Last updated on November 5, 2025

Fated Firepower | Illustration by Toshiaki Takayama
Is firebending just broken? It seems like every card spoiled with the firebending mechanic has ridiculous potential across multiple formats. Week one of Avatar: The Last Airbender previews gave us Firebending Student, which people are eyeballing for Constructed combos, Fire Nation Cadets, a dangerous 1-drop to print if any cheap lessons actually end up being playable, as well as some of the better commanders from the set in Fire Lord Zuko and Fire Lord Azula.
And closing in on the end of spoiler season for TLA, the hits keep coming from the Fire Nation, with multiple new cards spoiled just this week that all look like bangers in their respective formats. Let's take a look at some of them.
Firebender Ascension
A nice little callback to Pyromancer Ascension, Firebender Ascension slots perfectly into Isshin, Two Heavens as One decks in Commander. It's an attack trigger doubler that takes some time to build up, but also spots you an on-rate firebender to get the action rolling. You need to proc three attack triggers first, after which all your attack triggers get copied, which includes all your firebenders, and the typical suite of cards you'd play in an Isshin/Wulfgar of Icewind Dale deck.
They've been toying around with attack trigger doublers more lately, with Windcrag Siege also coming out this year, but Firebender Ascension's main appeal is that it gives you the creature right away, so it's not just a dead piece of cardboard until it gets working.
Fire Nation Palace
Hello there, Fire Nation Palace.

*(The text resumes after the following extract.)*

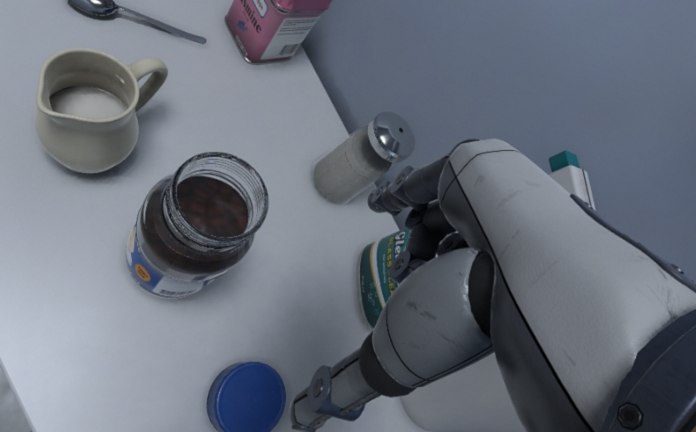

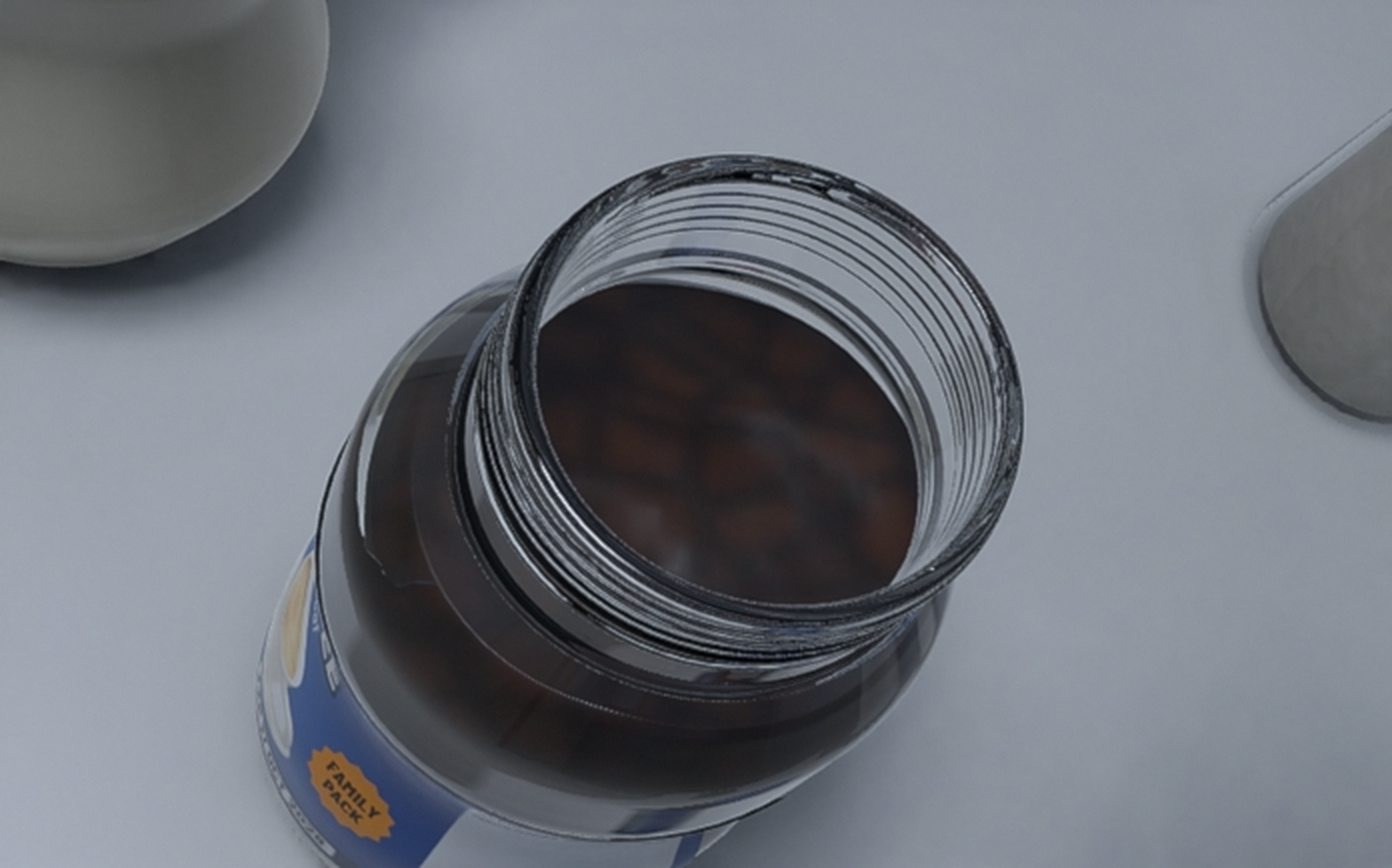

TLA has a cycle of nonbasic, mono-colored lands that each come in untapped if you control a basic land, and each have an extra activated ability. This is the red version, which is doing a pretty good Castle Garenbrig impression for red decks.

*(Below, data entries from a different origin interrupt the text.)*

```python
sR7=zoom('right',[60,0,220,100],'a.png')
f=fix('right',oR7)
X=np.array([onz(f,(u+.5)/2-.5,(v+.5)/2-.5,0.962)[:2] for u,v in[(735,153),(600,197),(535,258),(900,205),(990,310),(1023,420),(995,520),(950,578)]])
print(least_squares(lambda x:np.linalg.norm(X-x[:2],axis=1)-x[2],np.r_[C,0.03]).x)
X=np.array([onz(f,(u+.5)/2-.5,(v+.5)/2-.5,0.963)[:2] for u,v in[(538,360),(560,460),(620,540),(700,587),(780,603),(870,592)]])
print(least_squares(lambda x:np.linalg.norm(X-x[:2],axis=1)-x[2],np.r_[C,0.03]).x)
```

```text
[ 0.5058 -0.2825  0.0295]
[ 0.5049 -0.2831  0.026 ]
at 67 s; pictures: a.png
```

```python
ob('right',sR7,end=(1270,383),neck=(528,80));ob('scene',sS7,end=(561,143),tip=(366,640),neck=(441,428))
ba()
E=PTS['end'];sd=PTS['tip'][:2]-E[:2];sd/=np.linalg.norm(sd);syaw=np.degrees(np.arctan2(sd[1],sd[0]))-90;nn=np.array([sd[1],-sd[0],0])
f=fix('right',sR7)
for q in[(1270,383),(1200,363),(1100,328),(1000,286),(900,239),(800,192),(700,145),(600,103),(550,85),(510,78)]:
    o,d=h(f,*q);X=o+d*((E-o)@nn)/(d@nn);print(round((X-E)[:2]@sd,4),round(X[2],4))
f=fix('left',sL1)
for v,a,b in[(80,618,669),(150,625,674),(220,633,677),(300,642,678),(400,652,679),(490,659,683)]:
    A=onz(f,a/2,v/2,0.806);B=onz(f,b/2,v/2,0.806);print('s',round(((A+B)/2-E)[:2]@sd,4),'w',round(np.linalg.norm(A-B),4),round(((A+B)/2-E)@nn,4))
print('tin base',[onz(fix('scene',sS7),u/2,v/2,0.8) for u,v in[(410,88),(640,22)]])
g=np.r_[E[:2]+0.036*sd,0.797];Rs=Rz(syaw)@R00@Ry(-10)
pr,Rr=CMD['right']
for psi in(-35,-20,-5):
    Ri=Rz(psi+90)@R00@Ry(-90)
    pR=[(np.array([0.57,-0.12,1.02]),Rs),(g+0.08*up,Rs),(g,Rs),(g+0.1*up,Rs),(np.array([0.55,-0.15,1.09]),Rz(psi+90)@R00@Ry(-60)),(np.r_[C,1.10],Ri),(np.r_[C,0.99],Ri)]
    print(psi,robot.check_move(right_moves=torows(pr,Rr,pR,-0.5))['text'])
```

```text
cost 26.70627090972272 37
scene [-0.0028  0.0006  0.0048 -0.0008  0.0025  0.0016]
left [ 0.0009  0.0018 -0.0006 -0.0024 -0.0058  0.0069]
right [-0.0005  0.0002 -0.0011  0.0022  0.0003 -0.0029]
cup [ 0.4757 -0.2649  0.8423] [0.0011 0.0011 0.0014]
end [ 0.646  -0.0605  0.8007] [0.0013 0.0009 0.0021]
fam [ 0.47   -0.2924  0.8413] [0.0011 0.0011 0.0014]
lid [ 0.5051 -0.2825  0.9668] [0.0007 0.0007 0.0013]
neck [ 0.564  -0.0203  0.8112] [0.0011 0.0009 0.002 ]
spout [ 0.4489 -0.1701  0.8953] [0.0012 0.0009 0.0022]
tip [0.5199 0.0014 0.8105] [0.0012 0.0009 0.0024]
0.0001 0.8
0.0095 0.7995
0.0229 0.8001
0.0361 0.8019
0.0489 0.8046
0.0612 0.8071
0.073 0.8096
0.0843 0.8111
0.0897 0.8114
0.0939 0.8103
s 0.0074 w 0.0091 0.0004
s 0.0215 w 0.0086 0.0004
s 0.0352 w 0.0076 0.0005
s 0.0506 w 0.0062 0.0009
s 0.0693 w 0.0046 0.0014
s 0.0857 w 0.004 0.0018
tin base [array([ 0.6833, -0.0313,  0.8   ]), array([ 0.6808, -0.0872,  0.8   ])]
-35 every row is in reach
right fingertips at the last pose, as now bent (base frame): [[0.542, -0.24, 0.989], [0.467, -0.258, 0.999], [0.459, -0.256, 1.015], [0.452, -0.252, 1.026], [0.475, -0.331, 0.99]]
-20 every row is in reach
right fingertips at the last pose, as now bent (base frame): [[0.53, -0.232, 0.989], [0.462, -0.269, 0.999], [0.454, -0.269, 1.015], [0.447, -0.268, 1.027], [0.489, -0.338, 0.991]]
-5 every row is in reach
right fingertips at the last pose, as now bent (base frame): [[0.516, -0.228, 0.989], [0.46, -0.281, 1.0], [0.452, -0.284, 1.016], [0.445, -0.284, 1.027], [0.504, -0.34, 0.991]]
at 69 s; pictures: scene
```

Don't get too carried away though; you net exactly one red mana when you use this, since it effectively costs 3 to activate ( + tapping this land). It also requires you have a creature in play, and that the creature can make a reasonable attack. Plus, remember that mana from firebending only lasts until the end of combat, so you can't float it into some sorcery-speed fireball effect in your second main phase. That's a lot of qualifiers, but it's still a land that can give you a free red mana mid-combat, and there are all sorts of uses for that, from cracking a Blood token to using it on a firebreathing ability or flashing something in mid-combat.
Fire Nation Turret
Another callback, this time to Aetherflux Reservoir. Or maybe Helix Pinnacle is the more appropriate comparison. The goal here is to filter 50 red mana into Fire Nation Turret and then one-shot someone with 50 damage to the face. If you can produce infinite or arbitrary amounts of red mana, you might be able to take out an entire Commander pod.

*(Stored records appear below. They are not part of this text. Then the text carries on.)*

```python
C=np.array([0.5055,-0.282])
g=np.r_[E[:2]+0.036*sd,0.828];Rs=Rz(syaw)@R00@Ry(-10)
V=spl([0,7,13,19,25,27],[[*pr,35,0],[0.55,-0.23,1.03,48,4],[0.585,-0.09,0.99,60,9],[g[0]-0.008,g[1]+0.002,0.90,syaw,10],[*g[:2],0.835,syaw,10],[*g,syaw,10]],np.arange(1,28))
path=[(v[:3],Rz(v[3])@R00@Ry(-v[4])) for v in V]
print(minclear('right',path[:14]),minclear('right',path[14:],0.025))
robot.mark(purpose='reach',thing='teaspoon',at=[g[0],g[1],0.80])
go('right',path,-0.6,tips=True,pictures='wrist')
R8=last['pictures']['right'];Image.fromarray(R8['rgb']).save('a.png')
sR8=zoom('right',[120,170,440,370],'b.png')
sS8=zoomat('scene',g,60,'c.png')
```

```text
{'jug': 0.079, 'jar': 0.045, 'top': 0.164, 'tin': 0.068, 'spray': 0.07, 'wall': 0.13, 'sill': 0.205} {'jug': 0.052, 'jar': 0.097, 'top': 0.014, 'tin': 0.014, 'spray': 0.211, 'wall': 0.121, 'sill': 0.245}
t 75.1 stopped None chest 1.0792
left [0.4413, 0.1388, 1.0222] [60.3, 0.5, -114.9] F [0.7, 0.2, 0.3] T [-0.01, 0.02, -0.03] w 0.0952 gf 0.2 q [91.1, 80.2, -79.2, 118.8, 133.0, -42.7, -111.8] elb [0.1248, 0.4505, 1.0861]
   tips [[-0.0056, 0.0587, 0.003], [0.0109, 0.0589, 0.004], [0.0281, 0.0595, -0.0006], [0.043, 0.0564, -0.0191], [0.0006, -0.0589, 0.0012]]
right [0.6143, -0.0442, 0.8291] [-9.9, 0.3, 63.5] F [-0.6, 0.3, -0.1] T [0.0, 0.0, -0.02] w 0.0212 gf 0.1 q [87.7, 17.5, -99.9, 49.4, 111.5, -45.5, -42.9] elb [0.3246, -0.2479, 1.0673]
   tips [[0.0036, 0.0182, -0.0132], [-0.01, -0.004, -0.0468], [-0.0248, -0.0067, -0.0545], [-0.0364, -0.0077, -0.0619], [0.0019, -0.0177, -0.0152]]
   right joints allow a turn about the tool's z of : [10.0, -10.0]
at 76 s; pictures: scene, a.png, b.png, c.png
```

Of course, it helps itself along the way a little bit by bestowing firebending onto one of your creatures each turn. If nothing else, Fire Nation Turret gives you a mana sink for all that firebending mana, though you'll want to help it along with other mass ritual-type effects like Mana Geyser and Braid of Fire.
You'll also want to combine this with copy effects like Peter Parker's Camera or Lithoform Engine so you only have to build up counters once. That's good enough to take out two-thirds of a table, and hopefully the Fire Nation can take out the third.
Iroh's Demonstration
This one's not as obviously pushed as the others, but it's a card to keep an eye on early into next year. Iroh's Demonstration is a modal card split between a 1-for-1 removal spell and a mini sweeper for 1-toughness creatures. That's solid modality already, but the lesson card type really catches the eye.
Avatar: The Last Airbender doesn't include any learn cards to fetch lessons from the sideboard, but Secrets of Strixhaven very likely will, which will give lessons like Iroh's Demonstration a new purpose in Constructed.
TLA is looking sweet so far, though it feels like every other firebending card they've spoiled has combo potential somewhere. We'll see if that's how the mechanic actually plays out, or if the Fire Nation's washed and something else stands up above the red cards.